白質消失病(VWM)の臨床試験に関する報告

Dooves et al.(2017): Bergmann glia translocation: a new disease marker for vanishing white matter identifies therapeutic effects of Guanabenz treatment; Neuropathol Appl Neurobiol . 2018 Jun;44(4):391-403. doi: 10.1111/nan.12411

VU大学による,同じアストロサイト疾患である白質消失病(VWM)に対する治療法に関する研究。
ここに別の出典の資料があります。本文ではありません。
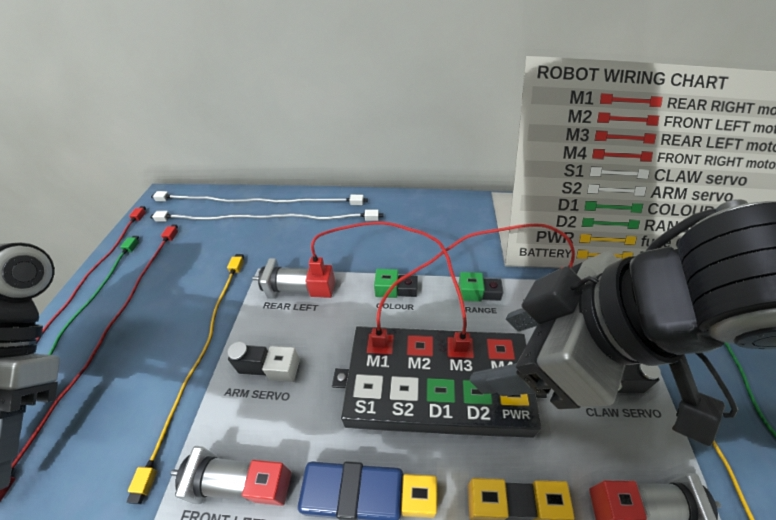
この論文では,グアナベンズと呼ばれる高血圧の治療に何十年も使用されてきた薬が、VWMに罹患したマウスに対し有効であるという結果が示されている。それを受けて,オランダのアムステルダム大学医療センターにおいて,VWMの子供を対象とした臨床試験が実施されている(web記事; 白質消失病の患者を対象とした臨床試験を開始)。

VWMはeIF2Bという遺伝子変異に起因しており,グアナベンズはeIF2Bタンパクの活性を調節する効果あるとのことなので,MLCの治療に直接反映できる可能性は低いと思われる。ただし,この例のように,既に別の役割で用いられている薬が特定の疾患に思わぬ効果を発揮するということもあり得るので,今後MLCにおいても既存薬の有効性が示されることを期待したい。